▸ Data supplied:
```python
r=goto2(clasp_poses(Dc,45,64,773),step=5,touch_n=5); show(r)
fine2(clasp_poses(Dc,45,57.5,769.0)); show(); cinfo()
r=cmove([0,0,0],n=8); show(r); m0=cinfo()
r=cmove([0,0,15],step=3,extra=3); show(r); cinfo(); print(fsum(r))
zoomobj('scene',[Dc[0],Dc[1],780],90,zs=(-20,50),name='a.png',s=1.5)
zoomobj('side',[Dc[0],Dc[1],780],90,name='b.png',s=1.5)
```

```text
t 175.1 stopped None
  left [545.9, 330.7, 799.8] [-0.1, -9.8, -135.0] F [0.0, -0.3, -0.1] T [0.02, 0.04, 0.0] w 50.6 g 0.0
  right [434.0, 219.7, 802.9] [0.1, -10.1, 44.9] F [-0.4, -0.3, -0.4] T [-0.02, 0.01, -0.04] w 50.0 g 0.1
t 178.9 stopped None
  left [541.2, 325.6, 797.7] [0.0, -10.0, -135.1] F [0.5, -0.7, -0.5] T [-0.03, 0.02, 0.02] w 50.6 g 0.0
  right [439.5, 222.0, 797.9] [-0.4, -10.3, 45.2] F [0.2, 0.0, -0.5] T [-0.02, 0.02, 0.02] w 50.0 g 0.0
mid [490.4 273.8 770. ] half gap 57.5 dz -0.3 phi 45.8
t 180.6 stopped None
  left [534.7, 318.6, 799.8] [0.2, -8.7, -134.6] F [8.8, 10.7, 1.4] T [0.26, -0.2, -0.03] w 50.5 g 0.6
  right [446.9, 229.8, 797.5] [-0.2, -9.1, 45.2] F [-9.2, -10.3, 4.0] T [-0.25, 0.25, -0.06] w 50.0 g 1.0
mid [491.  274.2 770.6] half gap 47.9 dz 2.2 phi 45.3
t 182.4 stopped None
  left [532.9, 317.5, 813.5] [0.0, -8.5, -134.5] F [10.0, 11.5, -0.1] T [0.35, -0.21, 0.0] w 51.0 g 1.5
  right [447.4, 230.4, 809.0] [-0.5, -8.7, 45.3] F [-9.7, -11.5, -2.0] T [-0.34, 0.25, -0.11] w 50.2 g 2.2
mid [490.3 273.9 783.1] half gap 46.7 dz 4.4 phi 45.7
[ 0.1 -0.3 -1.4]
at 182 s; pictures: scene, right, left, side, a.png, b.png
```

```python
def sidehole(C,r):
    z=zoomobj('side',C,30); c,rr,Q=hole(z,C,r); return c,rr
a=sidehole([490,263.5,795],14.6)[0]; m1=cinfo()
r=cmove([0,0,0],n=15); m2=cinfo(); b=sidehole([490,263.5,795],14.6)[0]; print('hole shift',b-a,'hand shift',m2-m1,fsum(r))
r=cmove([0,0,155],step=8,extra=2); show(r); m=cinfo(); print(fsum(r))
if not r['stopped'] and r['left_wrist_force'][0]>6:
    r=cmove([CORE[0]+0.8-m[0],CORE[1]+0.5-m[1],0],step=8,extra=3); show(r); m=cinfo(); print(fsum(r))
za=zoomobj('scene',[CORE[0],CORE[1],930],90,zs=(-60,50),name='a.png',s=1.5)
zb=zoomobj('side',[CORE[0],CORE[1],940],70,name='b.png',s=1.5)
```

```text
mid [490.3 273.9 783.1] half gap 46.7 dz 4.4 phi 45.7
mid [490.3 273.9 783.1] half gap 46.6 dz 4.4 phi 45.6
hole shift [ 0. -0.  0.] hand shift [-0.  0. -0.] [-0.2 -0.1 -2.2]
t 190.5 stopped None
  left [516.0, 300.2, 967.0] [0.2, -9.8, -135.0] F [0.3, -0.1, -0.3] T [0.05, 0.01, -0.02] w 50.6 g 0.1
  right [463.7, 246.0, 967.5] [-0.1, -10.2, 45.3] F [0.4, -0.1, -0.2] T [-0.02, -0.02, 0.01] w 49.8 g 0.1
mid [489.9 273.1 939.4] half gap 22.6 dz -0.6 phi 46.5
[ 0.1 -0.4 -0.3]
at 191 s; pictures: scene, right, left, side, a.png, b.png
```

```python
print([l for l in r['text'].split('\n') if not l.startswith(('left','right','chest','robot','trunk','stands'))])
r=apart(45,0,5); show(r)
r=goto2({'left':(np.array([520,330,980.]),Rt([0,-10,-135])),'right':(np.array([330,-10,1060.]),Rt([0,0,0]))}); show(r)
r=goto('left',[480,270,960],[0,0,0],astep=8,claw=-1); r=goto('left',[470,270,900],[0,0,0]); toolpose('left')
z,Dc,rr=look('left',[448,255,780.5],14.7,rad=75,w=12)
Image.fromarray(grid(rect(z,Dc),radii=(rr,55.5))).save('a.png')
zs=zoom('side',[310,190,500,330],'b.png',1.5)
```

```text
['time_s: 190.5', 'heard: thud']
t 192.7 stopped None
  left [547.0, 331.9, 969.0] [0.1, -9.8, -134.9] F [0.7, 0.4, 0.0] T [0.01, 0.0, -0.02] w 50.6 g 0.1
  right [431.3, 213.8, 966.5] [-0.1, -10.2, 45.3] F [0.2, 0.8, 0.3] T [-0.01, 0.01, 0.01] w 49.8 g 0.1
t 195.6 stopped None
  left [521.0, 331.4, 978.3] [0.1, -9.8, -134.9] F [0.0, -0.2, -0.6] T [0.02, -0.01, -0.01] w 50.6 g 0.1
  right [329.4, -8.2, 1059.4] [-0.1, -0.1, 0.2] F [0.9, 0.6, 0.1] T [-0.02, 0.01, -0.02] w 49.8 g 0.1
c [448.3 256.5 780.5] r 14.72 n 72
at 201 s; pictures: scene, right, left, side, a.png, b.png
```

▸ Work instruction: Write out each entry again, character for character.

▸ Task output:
```python
r=goto2(clasp_poses(Dc,45,64,773),step=5,touch_n=5); show(r)
fine2(clasp_poses(Dc,45,57.5,769.0)); show(); cinfo()
r=cmove([0,0,0],n=8); show(r); m0=cinfo()
r=cmove([0,0,15],step=3,extra=3); show(r); cinfo(); print(fsum(r))
zoomobj('scene',[Dc[0],Dc[1],780],90,zs=(-20,50),name='a.png',s=1.5)
zoomobj('side',[Dc[0],Dc[1],780],90,name='b.png',s=1.5)
```

```text
t 175.1 stopped None
  left [545.9, 330.7, 799.8] [-0.1, -9.8, -135.0] F [0.0, -0.3, -0.1] T [0.02, 0.04, 0.0] w 50.6 g 0.0
  right [434.0, 219.7, 802.9] [0.1, -10.1, 44.9] F [-0.4, -0.3, -0.4] T [-0.02, 0.01, -0.04] w 50.0 g 0.1
t 178.9 stopped None
  left [541.2, 325.6, 797.7] [0.0, -10.0, -135.1] F [0.5, -0.7, -0.5] T [-0.03, 0.02, 0.02] w 50.6 g 0.0
  right [439.5, 222.0, 797.9] [-0.4, -10.3, 45.2] F [0.2, 0.0, -0.5] T [-0.02, 0.02, 0.02] w 50.0 g 0.0
mid [490.4 273.8 770. ] half gap 57.5 dz -0.3 phi 45.8
t 180.6 stopped None
  left [534.7, 318.6, 799.8] [0.2, -8.7, -134.6] F [8.8, 10.7, 1.4] T [0.26, -0.2, -0.03] w 50.5 g 0.6
  right [446.9, 229.8, 797.5] [-0.2, -9.1, 45.2] F [-9.2, -10.3, 4.0] T [-0.25, 0.25, -0.06] w 50.0 g 1.0
mid [491.  274.2 770.6] half gap 47.9 dz 2.2 phi 45.3
t 182.4 stopped None
  left [532.9, 317.5, 813.5] [0.0, -8.5, -134.5] F [10.0, 11.5, -0.1] T [0.35, -0.21, 0.0] w 51.0 g 1.5
  right [447.4, 230.4, 809.0] [-0.5, -8.7, 45.3] F [-9.7, -11.5, -2.0] T [-0.34, 0.25, -0.11] w 50.2 g 2.2
mid [490.3 273.9 783.1] half gap 46.7 dz 4.4 phi 45.7
[ 0.1 -0.3 -1.4]
at 182 s; pictures: scene, right, left, side, a.png, b.png
```

```python
def sidehole(C,r):
    z=zoomobj('side',C,30); c,rr,Q=hole(z,C,r); return c,rr
a=sidehole([490,263.5,795],14.6)[0]; m1=cinfo()
r=cmove([0,0,0],n=15); m2=cinfo(); b=sidehole([490,263.5,795],14.6)[0]; print('hole shift',b-a,'hand shift',m2-m1,fsum(r))
r=cmove([0,0,155],step=8,extra=2); show(r); m=cinfo(); print(fsum(r))
if not r['stopped'] and r['left_wrist_force'][0]>6:
    r=cmove([CORE[0]+0.8-m[0],CORE[1]+0.5-m[1],0],step=8,extra=3); show(r); m=cinfo(); print(fsum(r))
za=zoomobj('scene',[CORE[0],CORE[1],930],90,zs=(-60,50),name='a.png',s=1.5)
zb=zoomobj('side',[CORE[0],CORE[1],940],70,name='b.png',s=1.5)
```

```text
mid [490.3 273.9 783.1] half gap 46.7 dz 4.4 phi 45.7
mid [490.3 273.9 783.1] half gap 46.6 dz 4.4 phi 45.6
hole shift [ 0. -0.  0.] hand shift [-0.  0. -0.] [-0.2 -0.1 -2.2]
t 190.5 stopped None
  left [516.0, 300.2, 967.0] [0.2, -9.8, -135.0] F [0.3, -0.1, -0.3] T [0.05, 0.01, -0.02] w 50.6 g 0.1
  right [463.7, 246.0, 967.5] [-0.1, -10.2, 45.3] F [0.4, -0.1, -0.2] T [-0.02, -0.02, 0.01] w 49.8 g 0.1
mid [489.9 273.1 939.4] half gap 22.6 dz -0.6 phi 46.5
[ 0.1 -0.4 -0.3]
at 191 s; pictures: scene, right, left, side, a.png, b.png
```

```python
print([l for l in r['text'].split('\n') if not l.startswith(('left','right','chest','robot','trunk','stands'))])
r=apart(45,0,5); show(r)
r=goto2({'left':(np.array([520,330,980.]),Rt([0,-10,-135])),'right':(np.array([330,-10,1060.]),Rt([0,0,0]))}); show(r)
r=goto('left',[480,270,960],[0,0,0],astep=8,claw=-1); r=goto('left',[470,270,900],[0,0,0]); toolpose('left')
z,Dc,rr=look('left',[448,255,780.5],14.7,rad=75,w=12)
Image.fromarray(grid(rect(z,Dc),radii=(rr,55.5))).save('a.png')
zs=zoom('side',[310,190,500,330],'b.png',1.5)
```

```text
['time_s: 190.5', 'heard: thud']
t 192.7 stopped None
  left [547.0, 331.9, 969.0] [0.1, -9.8, -134.9] F [0.7, 0.4, 0.0] T [0.01, 0.0, -0.02] w 50.6 g 0.1
  right [431.3, 213.8, 966.5] [-0.1, -10.2, 45.3] F [0.2, 0.8, 0.3] T [-0.01, 0.01, 0.01] w 49.8 g 0.1
t 195.6 stopped None
  left [521.0, 331.4, 978.3] [0.1, -9.8, -134.9] F [0.0, -0.2, -0.6] T [0.02, -0.01, -0.01] w 50.6 g 0.1
  right [329.4, -8.2, 1059.4] [-0.1, -0.1, 0.2] F [0.9, 0.6, 0.1] T [-0.02, 0.01, -0.02] w 49.8 g 0.1
c [448.3 256.5 780.5] r 14.72 n 72
at 201 s; pictures: scene, right, left, side, a.png, b.png
```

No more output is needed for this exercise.